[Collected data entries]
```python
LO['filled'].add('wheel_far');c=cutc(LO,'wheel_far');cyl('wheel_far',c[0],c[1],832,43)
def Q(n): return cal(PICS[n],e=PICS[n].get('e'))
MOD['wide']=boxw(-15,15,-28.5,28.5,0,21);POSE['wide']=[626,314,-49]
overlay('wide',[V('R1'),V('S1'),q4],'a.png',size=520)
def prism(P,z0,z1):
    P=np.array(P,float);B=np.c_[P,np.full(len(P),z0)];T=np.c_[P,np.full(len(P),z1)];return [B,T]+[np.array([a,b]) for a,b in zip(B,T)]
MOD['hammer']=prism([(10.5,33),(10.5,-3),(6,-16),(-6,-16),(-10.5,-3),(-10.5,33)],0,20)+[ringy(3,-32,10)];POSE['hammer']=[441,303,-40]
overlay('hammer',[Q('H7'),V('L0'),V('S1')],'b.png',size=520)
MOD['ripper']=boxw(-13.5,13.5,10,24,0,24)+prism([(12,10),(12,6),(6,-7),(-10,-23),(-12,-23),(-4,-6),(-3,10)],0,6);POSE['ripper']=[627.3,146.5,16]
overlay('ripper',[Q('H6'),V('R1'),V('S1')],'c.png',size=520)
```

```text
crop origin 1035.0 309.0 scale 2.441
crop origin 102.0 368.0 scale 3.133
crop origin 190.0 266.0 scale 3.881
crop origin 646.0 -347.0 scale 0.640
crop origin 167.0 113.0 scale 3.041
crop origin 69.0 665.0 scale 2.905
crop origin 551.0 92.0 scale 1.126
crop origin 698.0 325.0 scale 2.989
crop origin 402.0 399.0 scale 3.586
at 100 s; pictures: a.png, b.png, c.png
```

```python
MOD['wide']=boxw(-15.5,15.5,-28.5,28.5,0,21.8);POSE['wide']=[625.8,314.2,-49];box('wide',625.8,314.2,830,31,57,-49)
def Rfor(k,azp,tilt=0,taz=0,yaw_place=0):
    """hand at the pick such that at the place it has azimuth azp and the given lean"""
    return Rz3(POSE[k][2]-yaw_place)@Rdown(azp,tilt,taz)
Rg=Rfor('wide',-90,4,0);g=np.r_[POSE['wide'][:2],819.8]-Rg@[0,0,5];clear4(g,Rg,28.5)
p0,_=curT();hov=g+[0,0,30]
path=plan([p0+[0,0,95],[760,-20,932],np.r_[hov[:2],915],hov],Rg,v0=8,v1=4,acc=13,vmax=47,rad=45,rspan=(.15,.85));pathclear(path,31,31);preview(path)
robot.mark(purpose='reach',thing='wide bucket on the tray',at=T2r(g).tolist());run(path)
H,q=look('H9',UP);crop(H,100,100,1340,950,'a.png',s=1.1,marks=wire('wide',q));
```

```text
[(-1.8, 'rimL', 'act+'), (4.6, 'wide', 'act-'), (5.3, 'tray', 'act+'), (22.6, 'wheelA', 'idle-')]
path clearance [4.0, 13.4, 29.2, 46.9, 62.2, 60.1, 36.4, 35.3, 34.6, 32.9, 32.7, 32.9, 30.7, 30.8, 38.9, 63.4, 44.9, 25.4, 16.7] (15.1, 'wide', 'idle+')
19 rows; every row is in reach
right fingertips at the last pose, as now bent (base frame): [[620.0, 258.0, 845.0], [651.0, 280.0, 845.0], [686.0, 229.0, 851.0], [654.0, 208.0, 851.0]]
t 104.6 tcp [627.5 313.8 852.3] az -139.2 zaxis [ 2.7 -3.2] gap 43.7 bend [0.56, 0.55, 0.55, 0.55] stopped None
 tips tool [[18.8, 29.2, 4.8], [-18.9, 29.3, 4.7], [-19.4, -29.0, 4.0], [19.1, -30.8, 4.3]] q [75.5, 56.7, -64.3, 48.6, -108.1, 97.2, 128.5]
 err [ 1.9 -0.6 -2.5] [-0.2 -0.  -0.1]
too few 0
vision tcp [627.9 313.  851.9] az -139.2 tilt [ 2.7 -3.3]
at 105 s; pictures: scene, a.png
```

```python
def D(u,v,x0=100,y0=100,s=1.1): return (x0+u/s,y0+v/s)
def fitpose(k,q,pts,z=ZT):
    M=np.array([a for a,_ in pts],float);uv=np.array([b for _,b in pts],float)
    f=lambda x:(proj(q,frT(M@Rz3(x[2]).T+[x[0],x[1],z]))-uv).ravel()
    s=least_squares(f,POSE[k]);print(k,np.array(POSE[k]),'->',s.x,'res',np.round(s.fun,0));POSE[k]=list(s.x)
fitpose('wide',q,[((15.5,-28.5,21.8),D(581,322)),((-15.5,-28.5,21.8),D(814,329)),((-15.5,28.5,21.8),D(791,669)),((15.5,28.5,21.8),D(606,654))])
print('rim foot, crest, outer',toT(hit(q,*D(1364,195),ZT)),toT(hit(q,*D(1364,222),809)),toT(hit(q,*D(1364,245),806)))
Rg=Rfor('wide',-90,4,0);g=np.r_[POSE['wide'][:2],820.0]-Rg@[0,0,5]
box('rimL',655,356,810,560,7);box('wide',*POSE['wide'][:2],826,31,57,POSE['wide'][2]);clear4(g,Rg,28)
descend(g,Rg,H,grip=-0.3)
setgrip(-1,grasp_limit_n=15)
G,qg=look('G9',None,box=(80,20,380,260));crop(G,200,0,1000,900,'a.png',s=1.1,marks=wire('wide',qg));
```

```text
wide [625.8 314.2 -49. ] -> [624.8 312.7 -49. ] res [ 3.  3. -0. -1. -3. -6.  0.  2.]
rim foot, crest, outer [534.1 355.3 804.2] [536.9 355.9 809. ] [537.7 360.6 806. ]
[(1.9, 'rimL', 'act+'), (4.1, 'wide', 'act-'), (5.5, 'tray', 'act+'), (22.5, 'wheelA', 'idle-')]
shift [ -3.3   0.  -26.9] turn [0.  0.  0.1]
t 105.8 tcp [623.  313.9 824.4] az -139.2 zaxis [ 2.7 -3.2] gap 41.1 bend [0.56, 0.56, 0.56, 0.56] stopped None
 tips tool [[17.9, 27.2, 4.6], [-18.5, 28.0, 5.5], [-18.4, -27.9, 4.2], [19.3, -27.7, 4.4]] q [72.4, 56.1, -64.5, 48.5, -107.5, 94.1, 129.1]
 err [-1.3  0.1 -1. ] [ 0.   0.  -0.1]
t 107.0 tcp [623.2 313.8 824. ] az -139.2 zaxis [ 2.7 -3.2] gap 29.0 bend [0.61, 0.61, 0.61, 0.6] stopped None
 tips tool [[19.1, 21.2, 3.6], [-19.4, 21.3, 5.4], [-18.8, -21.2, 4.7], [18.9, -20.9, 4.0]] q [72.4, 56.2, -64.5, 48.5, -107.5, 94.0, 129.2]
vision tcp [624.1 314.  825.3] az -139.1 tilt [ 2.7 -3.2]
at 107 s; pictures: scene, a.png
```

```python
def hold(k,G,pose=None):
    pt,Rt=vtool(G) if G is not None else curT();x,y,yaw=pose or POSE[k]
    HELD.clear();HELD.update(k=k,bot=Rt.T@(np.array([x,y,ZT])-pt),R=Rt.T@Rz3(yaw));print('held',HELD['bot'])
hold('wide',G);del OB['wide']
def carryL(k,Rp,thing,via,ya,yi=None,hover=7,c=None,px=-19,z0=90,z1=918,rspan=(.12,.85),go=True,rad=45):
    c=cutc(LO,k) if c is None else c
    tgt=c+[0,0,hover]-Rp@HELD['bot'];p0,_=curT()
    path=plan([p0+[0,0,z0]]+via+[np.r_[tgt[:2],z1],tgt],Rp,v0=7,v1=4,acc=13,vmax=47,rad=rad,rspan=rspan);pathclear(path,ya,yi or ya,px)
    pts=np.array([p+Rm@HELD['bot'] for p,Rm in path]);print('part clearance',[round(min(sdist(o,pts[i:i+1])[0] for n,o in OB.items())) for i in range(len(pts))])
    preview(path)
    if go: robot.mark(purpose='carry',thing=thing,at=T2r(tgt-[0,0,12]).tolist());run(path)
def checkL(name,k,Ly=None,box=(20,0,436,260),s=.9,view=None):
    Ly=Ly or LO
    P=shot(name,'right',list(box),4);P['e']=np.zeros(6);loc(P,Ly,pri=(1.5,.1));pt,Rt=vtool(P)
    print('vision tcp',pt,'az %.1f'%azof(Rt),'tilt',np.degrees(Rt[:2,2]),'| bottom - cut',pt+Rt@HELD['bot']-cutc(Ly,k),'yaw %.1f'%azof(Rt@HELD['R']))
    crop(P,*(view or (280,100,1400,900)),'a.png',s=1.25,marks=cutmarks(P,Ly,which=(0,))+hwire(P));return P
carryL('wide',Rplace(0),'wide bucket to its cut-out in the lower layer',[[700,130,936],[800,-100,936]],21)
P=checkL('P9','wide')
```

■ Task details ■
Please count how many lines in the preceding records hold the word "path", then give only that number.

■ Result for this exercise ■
7